Hal ini juga diiringi dengan pertumbuhan perusahaan pelayaran nasional yang pada 2017 telah mencapai 3.760 perusahaan. Dengan kekuatan armada yang cukup besar, sejatinya pelayaran nasional juga telah mampu melayani seluruh pendistribusian kargo domestik. 

Seluruh distribusi kargo domestik pun sudah terlayani oleh kapal nasional dari total kargo sekitar 965 juta ton pada 2017 untuk seluruh wilayah Indonesia.

Investasi Asing di Industri Pelayaran Dinilai Ancam Kedaulatan Maritim

Azas cabotage juga berperan dalam mendorong pertumbuhan sektor terkait pelayaran nasional lainnya. Sedikitnya, terdapat 18 cluster bisnis terkait pelayaran nasional yang terdampak positif dari tumbuh kembangnya armada pelayaran nasional, misalnya galangan kapal, asuransi kapal, hingga sektor sekolah SDM pelaut.

Ketua Umum Indonesian National Shipowner’s Association (INSA) Carmelita Hartoto mengatakan, adanya usulan dari pihak-pihak tertentu untuk merevisi Daftar Negatif Investasi (DNI) pada angkutan multimoda, khususnya sektor angkutan laut merupakan sebuah kemunduran.

“Asas cabotage harus tetap berjalan konsisten, karena sudah terbukti memberikan banyak dampak positif dalam banyak aspek negara.
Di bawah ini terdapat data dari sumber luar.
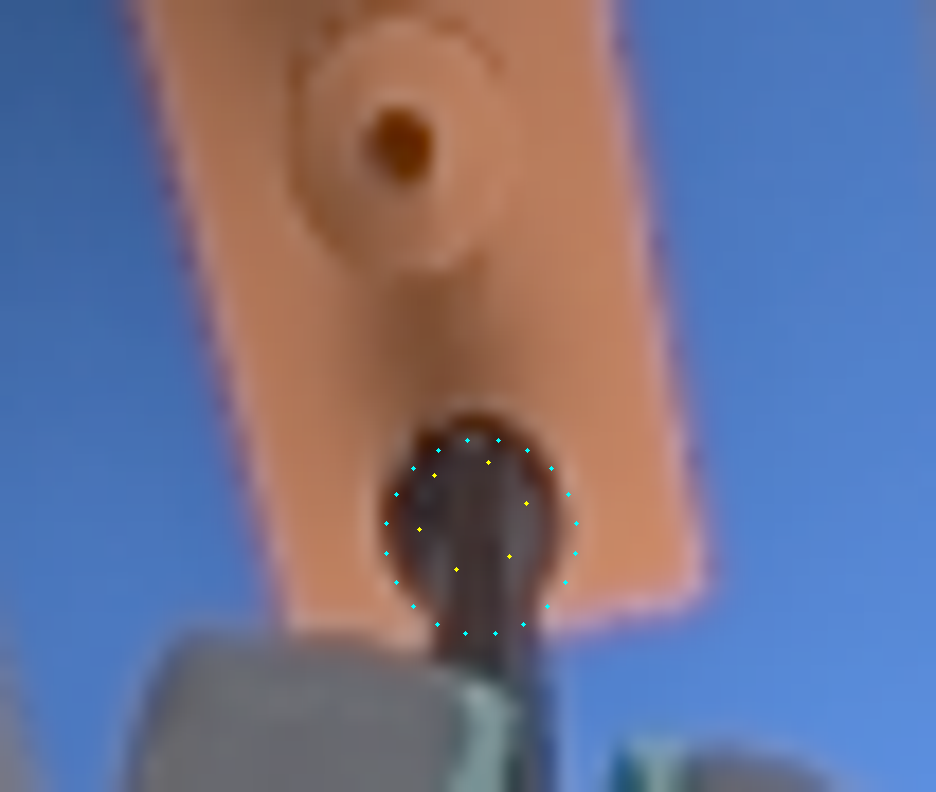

Jadi kalau ada suara atau usulan untuk mengubah DNI di sektor angkutan laut tentunya harus ditolak,” kata Carmelita dikutip dari keterangan resminya Jumat 5 Oktober 2018. 
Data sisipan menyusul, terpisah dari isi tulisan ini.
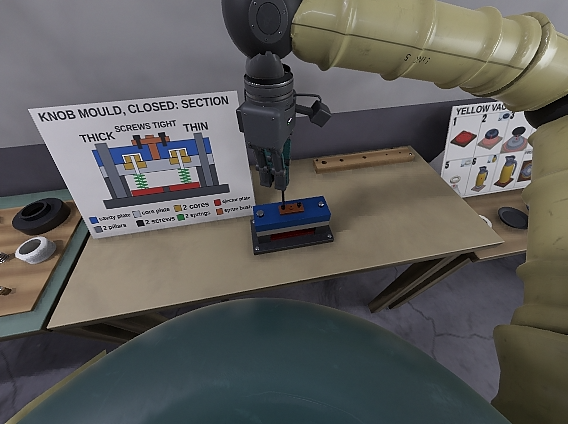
Menurutnya, pasar dalam negeri Indonesia dengan penduduk nomor 4 terbesar memang sangat menggiurkan investor asing, apalagi di saat pasar dunia yang tengah mengalami kelesuan. Untuk itu, pemerintah harus menempatkan safety dan security nasional di atas segalanya termasuk investasi asing.

Di sisi lain, pelayaran nasional masih memiliki pekerjaan rumah dalam mendorong daya saingnya. Jika DNI pada sektor angkutan laut dibuka hingga 100 persen untuk investasi asing, secara serta merta akan membuat pelayaran nasional akan kembali mengalami kelesuan.

Sementara itu, Sekretaris Umum DPP INSA Budhi Halim mengatakan, azas cabotage menegaskan angkutan laut dalam negeri menggunakan kapal berbendera merah putih, dan diawaki oleh awak berkebangsaan Indonesia.

Kebijakan ini tidak hanya diterapkan di Indonesia. Beberapa negara sudah memberlakukan kebijakan ini. Seperti, Amerika Serikat, Brazil, Kanada, Jepang, India, China, Australia, dan Phillippina.

Terlebih kata Budhi, saat ini Presiden Joko Widodo tengah mencita-citakan Indonesia sebagai negara poros maritim dunia. Cita-cita itu akan terwujud dengan dukungan industri pelayaran nasional yang kuat dengan konsistensi implementasi kebijakan azas cabotage.

“Jadi azas cabotage harus konsisten dijalankan kalau kita mau menuju poros maritim dunia sesuai dengan keinginan Bapak Presiden Joko Widodo.” tambahnya.